An incisive study showing how cultural ideas of merit in academic science produce unfair and unequal outcomes.
In Misconceiving Merit , sociologists Mary Blair-Loy and Erin A. Cech uncover the cultural foundations of a paradox. On one hand, academic science, engineering, and math revere meritocracy, a system that recognizes and rewards those with the greatest talent and dedication. At the same time, women and some racial and sexual minorities remain underrepresented and often feel unwelcome and devalued in STEM. How can academic science, which so highly values meritocracy and objectivity, produce these unequal outcomes?
Blair-Loy and Cech studied more than five hundred STEM professors at a top research university to reveal how unequal and unfair outcomes can emerge alongside commitments to objectivity and excellence.
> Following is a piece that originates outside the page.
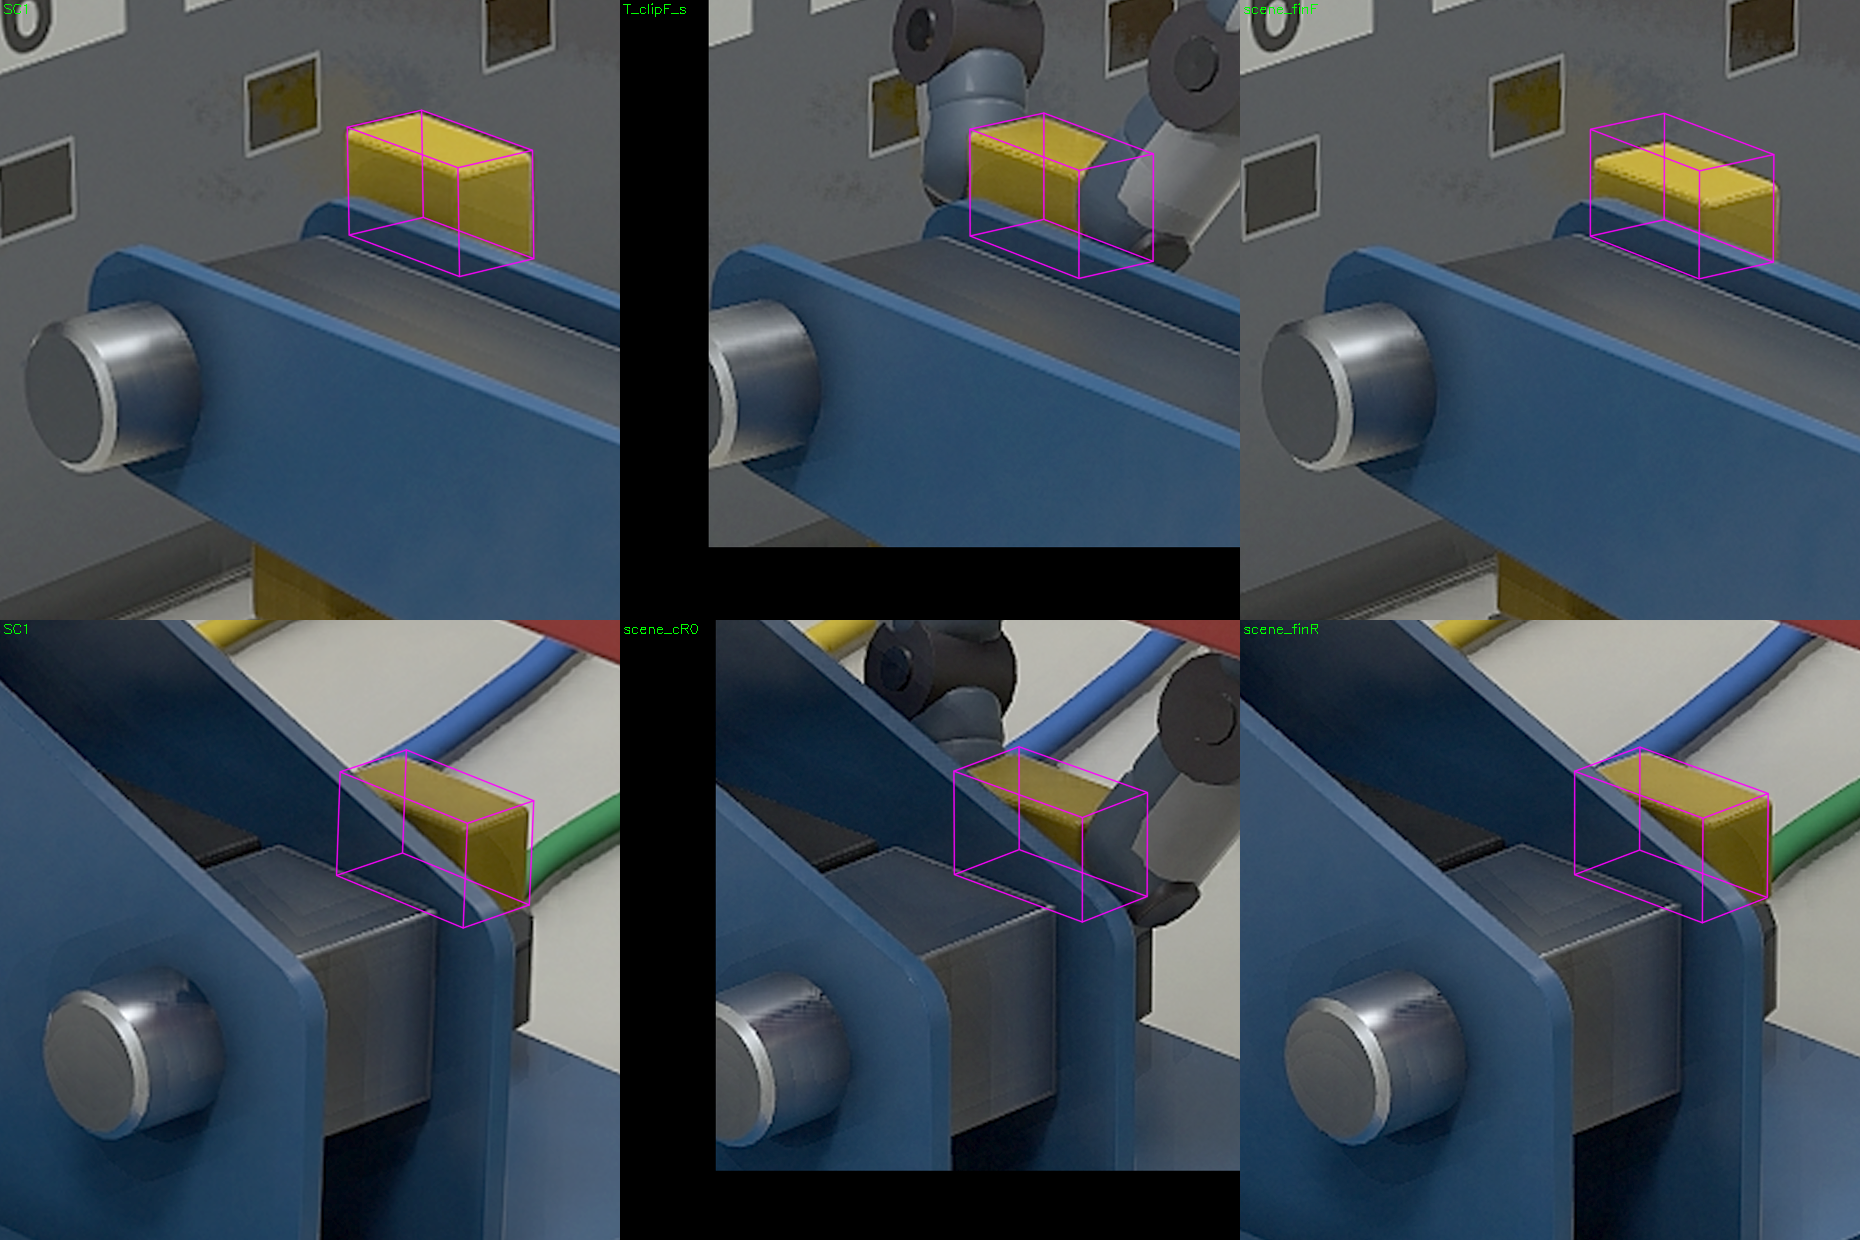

The authors find that academic STEM harbors dominant cultural beliefs that not only perpetuate the mistreatment of scientists from underrepresented groups but hinder innovation. Underrepresented groups are often seen as less fully embodying merit compared to equally productive white and Asian heterosexual men, and the negative consequences of this misjudgment persist regardless of professors’ actual academic productivity. Misconceiving Merit is filled with insights for higher education administrators working toward greater equity as well as for scientists and engineers striving to change entrenched patterns of inequality in STEM.
A fascinating and important book that presents original research and careful interpretation of the culture of STEM in the USA. The authors discuss two schemas - work devotion and scientific excellence - and explain how these are interconnected and influential on the work culture in academia. Furthermore they show how both are cultural constructs and so dispel the misconception that somehow STEM pursuits are not influenced by the culture of the people in them. Ending with some cogent enumeration of how the current situation harms scientists and science and what could be done about it this book is set to broaden your perception of STEM.
Takes a look at and analyzes the cultural beliefs of STEM fields that support the use objective measures of excellence, using a large amount of data from a leading US research university. With this understanding the authors dissect the ways that objective measures of excellence don't result in objective excellence in science.
Really clearly written, full of useful insight - thoroughly recommended.
This book is soooo fascinating to me. It is a study which detailed how scientists in STEM perceive merit within their fields and departments and how terribly inaccurate and harmful their assumptions about merit within science are. It’s pretty dense but provides a lot of great (and sometimes shocking) quotes from scientists at an undisclosed academic institution about what they think makes a valuable scientist and meaningful impact on the department. One of the best takeaways I got from this book is the stigma that women mothers that are science faculty members publish less often and are less devoted to their work could not be farther from the truth. In fact, women who are mothers are often just as if not more devoted to their professions than women without children or men, and they publish just as much if not more than the opposing demographic. Also this study included a much needed discussion and dissection about the lack of diversity of racial and ethnic background and sexual orientation and sexuality within STEM.